Exposures to toxic chemicals from the dry seabed and polluted water have caused other health issues in women and children. Renal tubular dysfunction has become a large health concern in children in the Aral Sea region as it is showing extremely high prevalence rates. Renal tubular dysfunction can also be related to growth and developmental stunting. This, in conjunction with the already high rate of low-birthweight children and children born with abnormalities, contributes to severe negative health effects and outcomes for children. These issues are compounded by the lack of research on maternal and child health effects caused by the demise of the Aral Sea. For example, only 26 English-language peer-reviewed articles and four reports on children's health were produced between 1994 and 2008. In addition, there is a lack of health infrastructure and resources in the Aral Sea region to combat the health issues that have arisen.
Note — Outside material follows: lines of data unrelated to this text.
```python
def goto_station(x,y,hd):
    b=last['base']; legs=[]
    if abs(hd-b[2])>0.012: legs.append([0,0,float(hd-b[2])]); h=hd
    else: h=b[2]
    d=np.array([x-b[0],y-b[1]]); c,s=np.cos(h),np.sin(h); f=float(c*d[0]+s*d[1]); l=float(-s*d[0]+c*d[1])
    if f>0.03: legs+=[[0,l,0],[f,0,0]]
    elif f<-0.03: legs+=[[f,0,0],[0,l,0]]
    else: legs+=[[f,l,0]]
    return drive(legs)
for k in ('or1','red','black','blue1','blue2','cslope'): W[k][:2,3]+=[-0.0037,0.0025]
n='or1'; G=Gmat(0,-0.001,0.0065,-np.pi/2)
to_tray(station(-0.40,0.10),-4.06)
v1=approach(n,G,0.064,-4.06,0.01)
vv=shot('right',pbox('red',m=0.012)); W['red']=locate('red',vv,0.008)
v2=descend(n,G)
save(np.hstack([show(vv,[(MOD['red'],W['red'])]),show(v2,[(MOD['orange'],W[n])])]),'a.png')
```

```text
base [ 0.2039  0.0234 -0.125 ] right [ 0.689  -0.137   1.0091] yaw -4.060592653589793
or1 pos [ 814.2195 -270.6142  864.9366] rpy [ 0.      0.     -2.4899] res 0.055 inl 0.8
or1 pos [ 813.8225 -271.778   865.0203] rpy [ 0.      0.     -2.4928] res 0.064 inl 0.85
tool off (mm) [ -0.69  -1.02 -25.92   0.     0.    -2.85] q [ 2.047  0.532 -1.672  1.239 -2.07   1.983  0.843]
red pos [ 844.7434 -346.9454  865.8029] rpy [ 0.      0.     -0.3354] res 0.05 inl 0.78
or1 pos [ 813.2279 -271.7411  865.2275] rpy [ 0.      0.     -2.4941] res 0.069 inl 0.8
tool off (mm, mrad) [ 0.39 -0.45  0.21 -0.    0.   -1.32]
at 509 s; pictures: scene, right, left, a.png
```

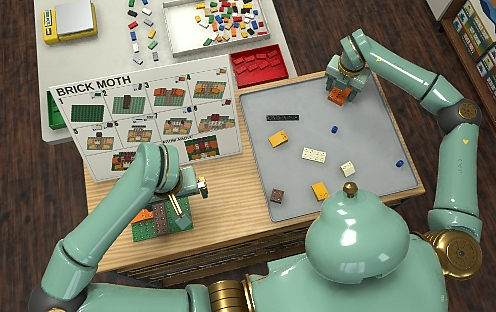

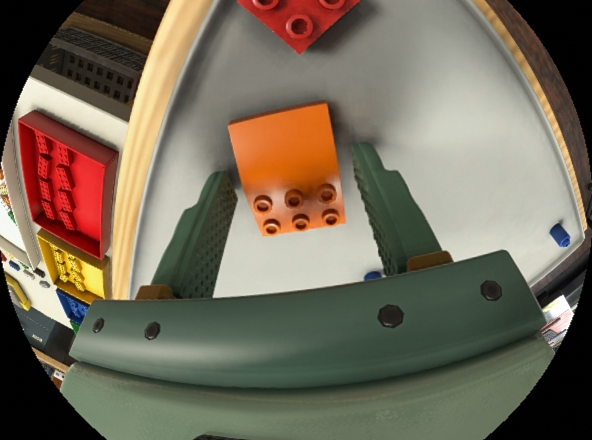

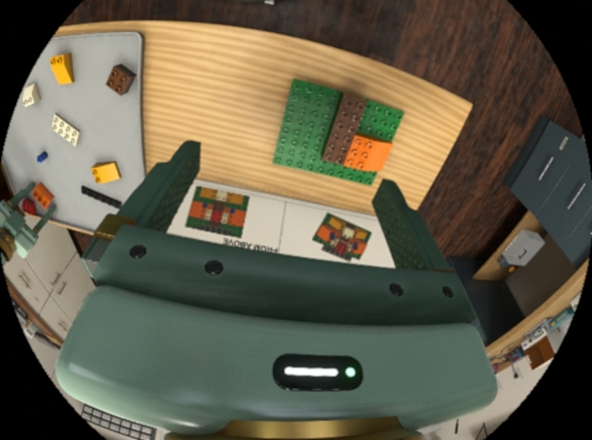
There is a lack of medication and equipment in many medical facilities, so health professionals do not have access to the necessary supplies to do their jobs in the Kazakhstan and Uzbekistan regions. There is also meager development of a health information system that would allow for extensive research or surveillance of emerging health issues due to Aral Sea issues. An absence of a primary care approach in the health systems of this region also hinders services and access that could prevent and treat issues stemming from the Aral Sea crisis, especially in women and children.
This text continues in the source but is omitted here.